The county has not delineated, exactly, where the memorial will be erected, although it is assumed it will be somewhere near the grounds of the Inland Regional Center. How much, precisely, the county will be willing to pay the artist, i.e., sculptor, to create the work has not been set. This is a problematic issue because some believe the county must pay a substantial amount of money for the memorial so as to not slight the victims and their survivors, as if the amount of taxpayer money to be expended will in some fashion equate to the degree of esteem in which the victims and their families are held. A counterpoint to that somewhat absurd equation was given by Robert Fredericks, of the Redlands-based firm Lindsey Fredericks Employee Benefits & Insurance Services, LLC.
“It is fitting that such a memorial be established,” Fredericks said. “However, that memorial will be tarnished for a generation in the living memories of every survivor and the families of the victims you memorialize as they suffer for the rest of their lives the psychiatric scars of the willful neglect of the county and this board as they deny the medical care for these survivors under your self-funded workers comp[ensation] plan. In the last week I have learned of utilization denials of counseling treatment for PTSD [post traumatic stress depression] for these survivors. Given the history of denials of medical treatment by utilization review in the preceding 15 months, I predicted after considerable research the treatment for PTSD would be denied by utilization review. Of four survivors I know personally, three have had PTSD treatment denied. One was denied counseling and benefits for 19 months and after 12 approved sessions, further treatments were denied. PTSD is a multi-year, prolonged condition. The longer it goes untreated, the more deeply embedded the condition becomes. It can actually permanently change the structure and chemistry of the brain. While some people subjected to the same trauma are unaffected with PTSD, others are, and it can become permanent and irreversible. For some of the survivors with PTSD, they will have a lifetime of haunting effects, their own private memorial, which will pay regular spectral visitations.”

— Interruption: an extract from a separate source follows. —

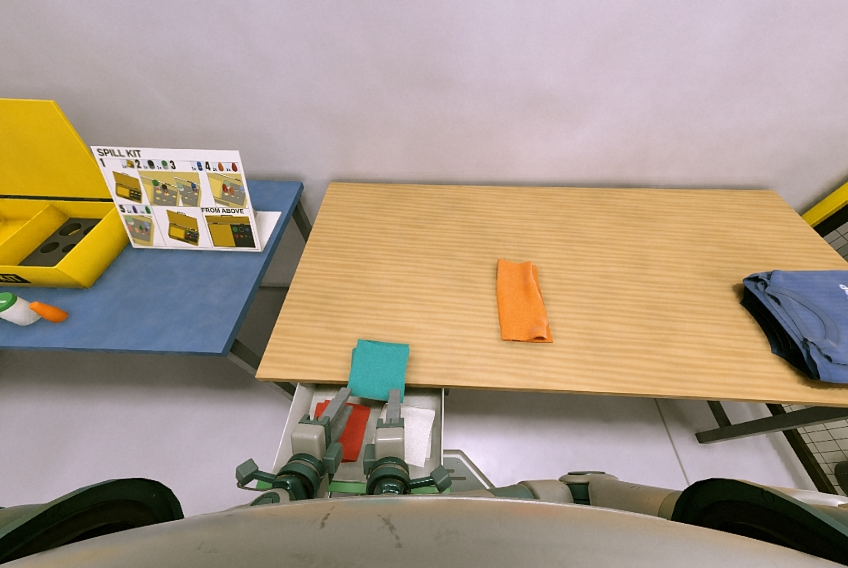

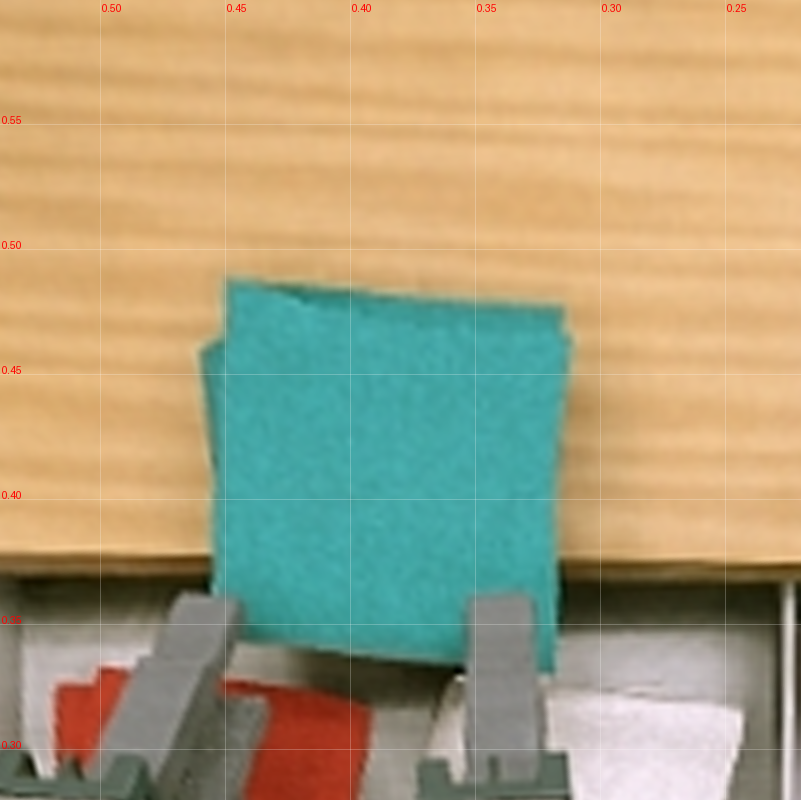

In his comments, Fredericks made direct reference to supervisors Gonzales and Hagman, neither of who was present. He spoke as if both were on the dais.

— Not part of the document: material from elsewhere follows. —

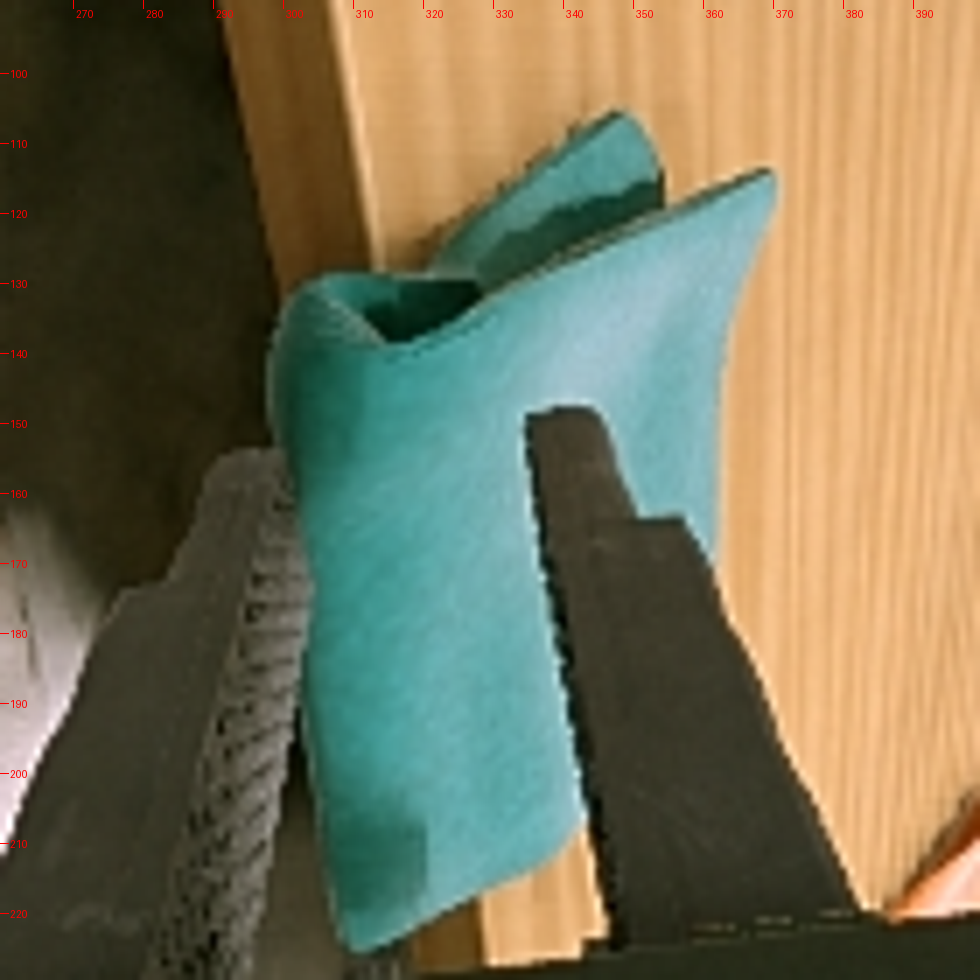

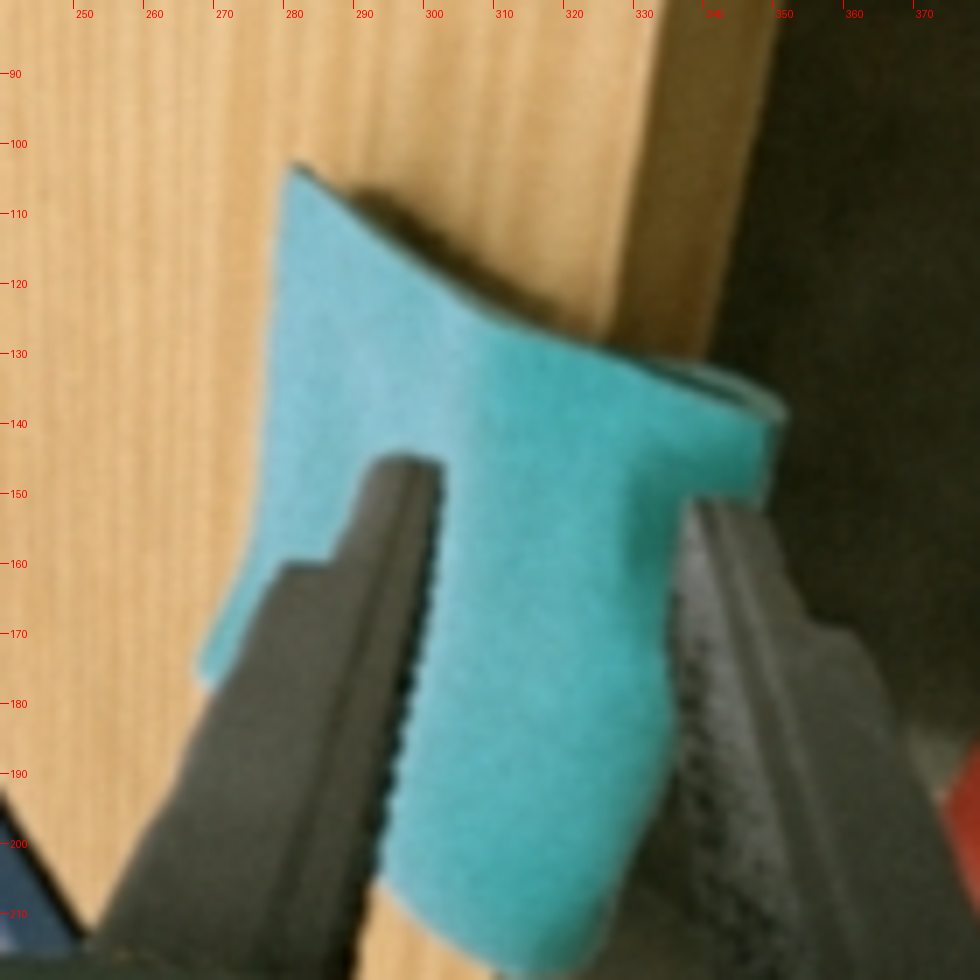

“It is ironic that Josie Gonzales, a respected member of the board, is the head of the memorial committee,” said Fredericks. “It is you who told a survivor at the 12-2-2016 anniversary memorial service, ‘We cannot override utilization review. If we did it for you, we would have to do it for all the county employees.’ Supervisor Hagman, you were with Supervisor Gonzales when she made this comment. This [was] only days after the California State Department of Industrial Relations advised the county CEO and board on the day of the special board meeting of November 29, 2016, ‘This is a unique situation, which requires extraordinary action.’ You can override utilization review. It has never been a matter of ‘we can’t’ but instead of ‘we won’t.’ Many other employers with self-funded workers comp[ensation] plans with less compelling claims choose to override utilization review. I would encourage you to table the $175,000 contract and repurpose those dollars as well as the reserve fund for the memorial to provide the PTSD treatment these survivors need and deserve.”